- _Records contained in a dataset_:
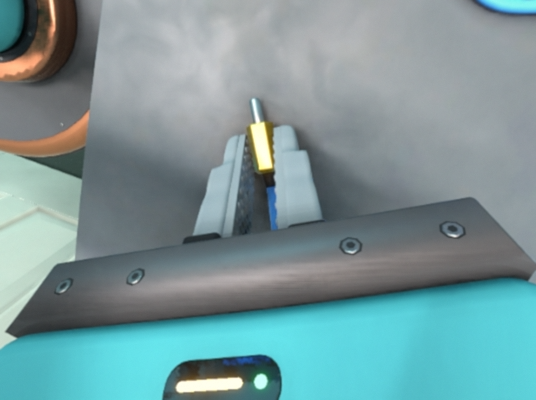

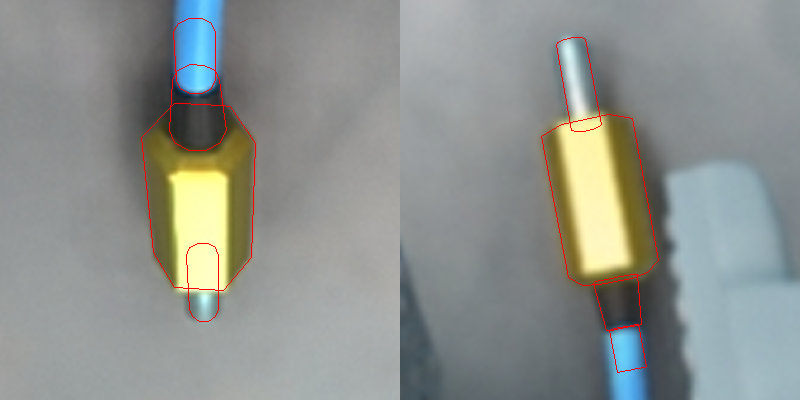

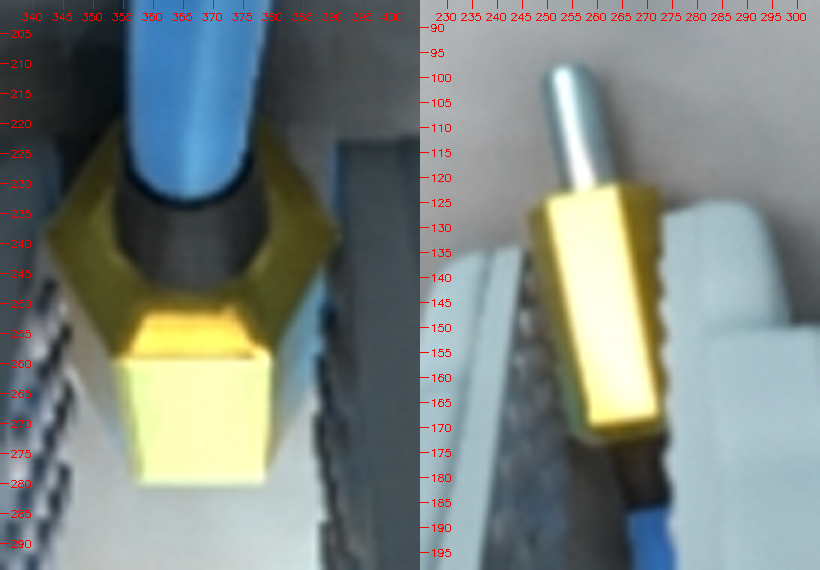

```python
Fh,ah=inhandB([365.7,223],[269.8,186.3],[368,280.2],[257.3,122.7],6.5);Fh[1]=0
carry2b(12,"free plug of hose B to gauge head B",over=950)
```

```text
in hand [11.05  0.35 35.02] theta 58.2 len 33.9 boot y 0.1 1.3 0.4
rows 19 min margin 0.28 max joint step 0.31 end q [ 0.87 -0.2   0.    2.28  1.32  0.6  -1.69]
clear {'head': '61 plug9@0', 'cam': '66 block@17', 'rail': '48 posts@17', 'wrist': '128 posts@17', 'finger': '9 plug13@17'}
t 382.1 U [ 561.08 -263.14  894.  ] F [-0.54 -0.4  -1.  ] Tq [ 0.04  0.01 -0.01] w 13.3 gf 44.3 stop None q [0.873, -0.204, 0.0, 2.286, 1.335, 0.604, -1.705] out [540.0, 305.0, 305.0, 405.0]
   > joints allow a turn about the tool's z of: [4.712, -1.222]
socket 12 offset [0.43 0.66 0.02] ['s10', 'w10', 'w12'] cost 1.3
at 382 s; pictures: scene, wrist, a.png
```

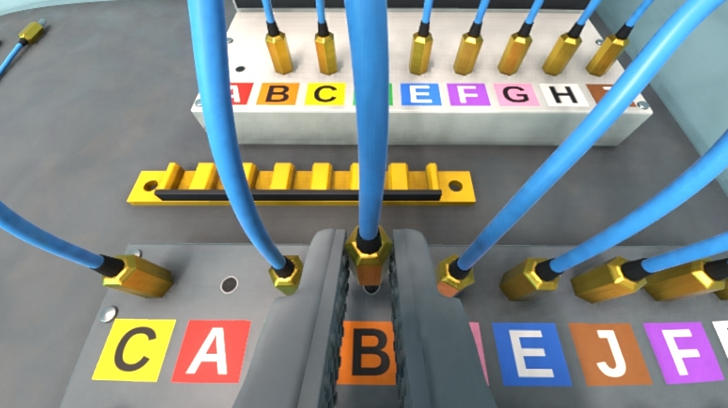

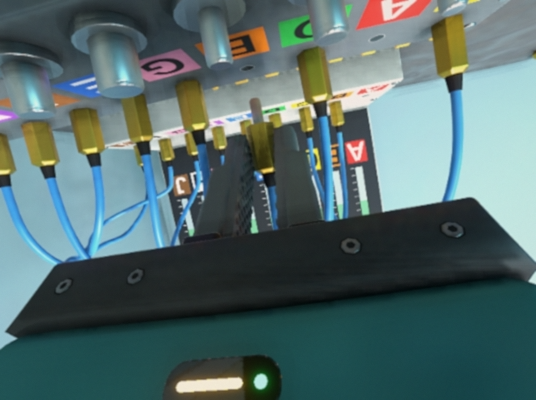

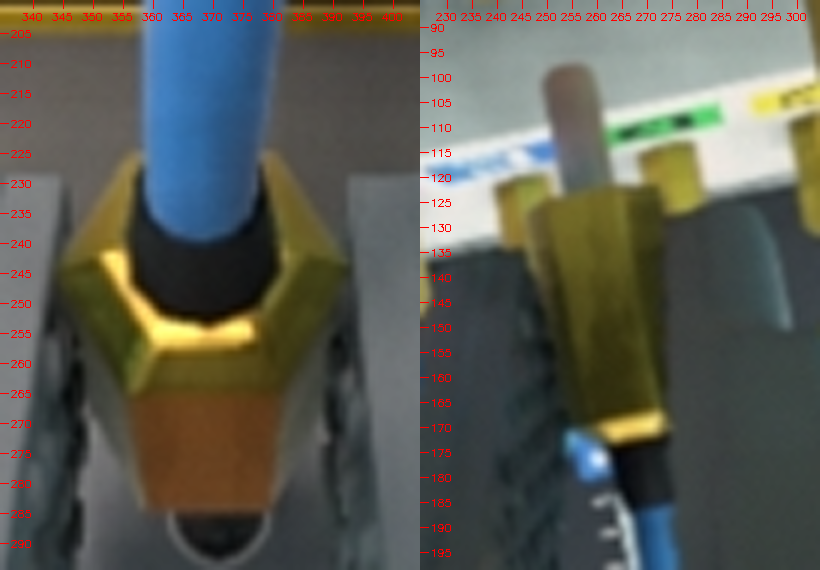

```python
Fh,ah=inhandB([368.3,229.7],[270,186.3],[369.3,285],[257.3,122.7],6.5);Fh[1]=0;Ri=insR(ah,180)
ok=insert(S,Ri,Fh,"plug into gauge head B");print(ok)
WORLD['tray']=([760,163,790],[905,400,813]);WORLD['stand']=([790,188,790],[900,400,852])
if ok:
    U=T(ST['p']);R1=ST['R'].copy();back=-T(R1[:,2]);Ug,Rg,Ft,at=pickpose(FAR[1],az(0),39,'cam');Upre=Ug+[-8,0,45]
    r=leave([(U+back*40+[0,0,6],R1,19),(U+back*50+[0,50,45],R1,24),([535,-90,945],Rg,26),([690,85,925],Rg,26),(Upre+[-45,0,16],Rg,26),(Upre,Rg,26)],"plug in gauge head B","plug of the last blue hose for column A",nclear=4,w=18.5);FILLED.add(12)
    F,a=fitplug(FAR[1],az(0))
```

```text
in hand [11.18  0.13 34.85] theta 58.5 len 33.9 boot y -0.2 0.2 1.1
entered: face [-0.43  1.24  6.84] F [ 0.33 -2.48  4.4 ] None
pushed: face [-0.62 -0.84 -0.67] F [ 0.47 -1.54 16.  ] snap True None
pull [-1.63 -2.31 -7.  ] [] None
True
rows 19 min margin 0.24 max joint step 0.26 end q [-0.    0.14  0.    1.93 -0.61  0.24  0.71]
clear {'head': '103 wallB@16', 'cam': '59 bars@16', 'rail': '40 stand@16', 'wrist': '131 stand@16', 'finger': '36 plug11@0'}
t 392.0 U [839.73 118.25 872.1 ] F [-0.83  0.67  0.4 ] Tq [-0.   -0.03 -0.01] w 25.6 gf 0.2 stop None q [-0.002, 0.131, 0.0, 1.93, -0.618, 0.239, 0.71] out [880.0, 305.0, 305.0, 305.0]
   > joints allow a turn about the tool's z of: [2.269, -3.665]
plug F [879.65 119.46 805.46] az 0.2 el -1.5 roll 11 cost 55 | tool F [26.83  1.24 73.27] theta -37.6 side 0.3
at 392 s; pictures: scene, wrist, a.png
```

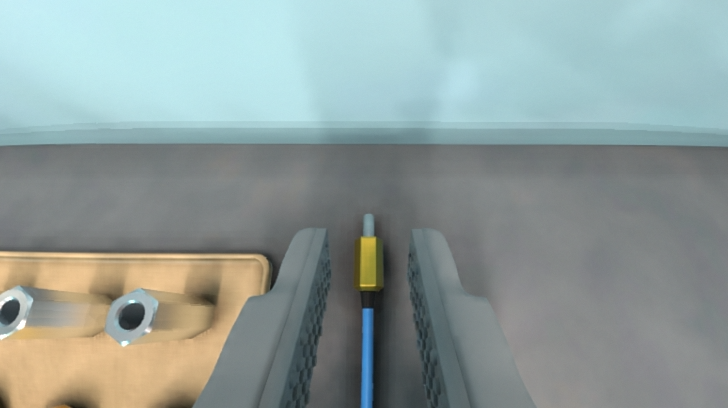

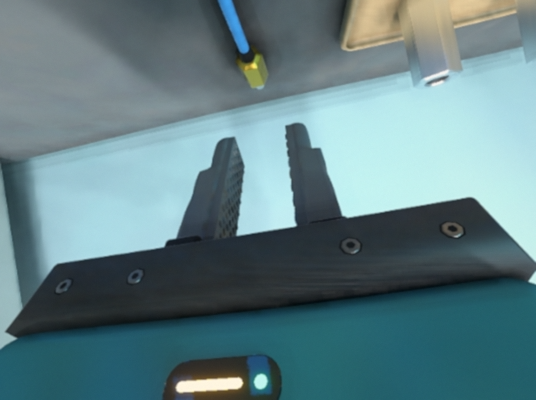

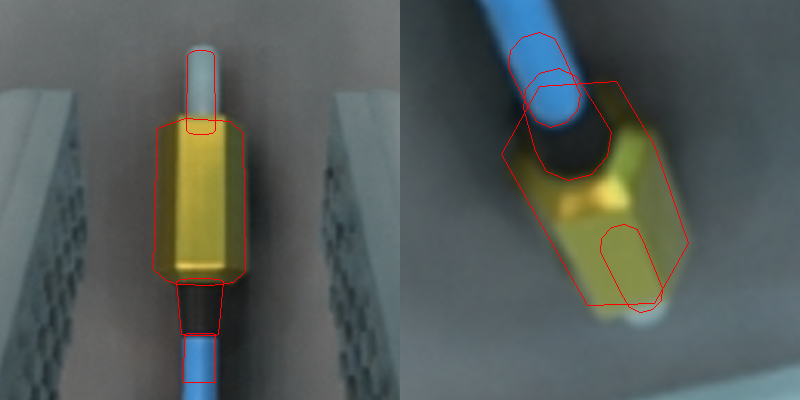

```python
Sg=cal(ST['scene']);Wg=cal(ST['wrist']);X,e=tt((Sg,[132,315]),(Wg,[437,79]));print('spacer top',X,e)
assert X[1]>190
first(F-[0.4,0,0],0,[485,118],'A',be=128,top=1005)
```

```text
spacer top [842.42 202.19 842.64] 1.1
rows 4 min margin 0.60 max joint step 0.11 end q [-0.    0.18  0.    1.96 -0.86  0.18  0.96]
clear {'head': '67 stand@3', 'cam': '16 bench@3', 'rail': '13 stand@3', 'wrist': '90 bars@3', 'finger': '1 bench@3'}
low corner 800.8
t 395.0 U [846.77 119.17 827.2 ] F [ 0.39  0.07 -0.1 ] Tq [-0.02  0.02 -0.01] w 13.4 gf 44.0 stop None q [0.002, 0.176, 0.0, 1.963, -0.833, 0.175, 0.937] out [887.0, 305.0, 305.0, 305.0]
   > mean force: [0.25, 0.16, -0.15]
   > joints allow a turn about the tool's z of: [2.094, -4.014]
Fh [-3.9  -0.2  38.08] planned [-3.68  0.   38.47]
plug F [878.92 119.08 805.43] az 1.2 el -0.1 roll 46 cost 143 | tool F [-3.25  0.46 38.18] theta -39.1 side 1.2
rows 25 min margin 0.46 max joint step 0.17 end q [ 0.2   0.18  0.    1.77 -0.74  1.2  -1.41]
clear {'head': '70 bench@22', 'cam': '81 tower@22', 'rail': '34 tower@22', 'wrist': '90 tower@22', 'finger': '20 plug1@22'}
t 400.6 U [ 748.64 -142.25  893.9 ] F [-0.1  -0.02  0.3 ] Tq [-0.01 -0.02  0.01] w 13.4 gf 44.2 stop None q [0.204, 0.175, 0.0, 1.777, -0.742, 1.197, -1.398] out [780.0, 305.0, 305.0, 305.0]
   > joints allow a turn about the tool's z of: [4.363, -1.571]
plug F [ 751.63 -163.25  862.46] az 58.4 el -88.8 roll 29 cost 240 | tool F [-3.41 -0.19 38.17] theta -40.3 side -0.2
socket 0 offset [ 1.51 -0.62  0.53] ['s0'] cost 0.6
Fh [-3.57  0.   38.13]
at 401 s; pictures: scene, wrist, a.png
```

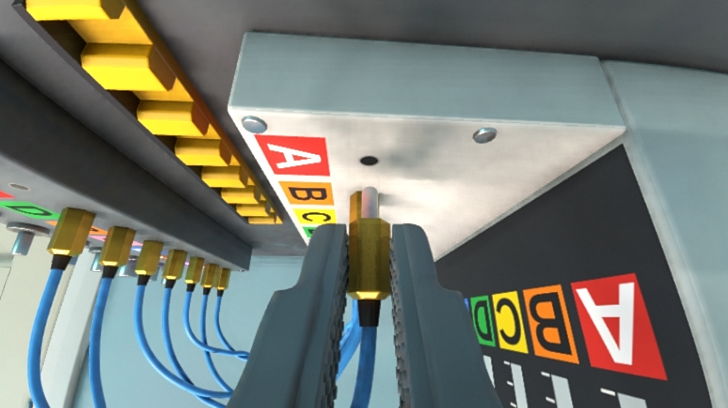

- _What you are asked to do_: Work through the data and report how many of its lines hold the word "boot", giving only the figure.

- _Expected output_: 2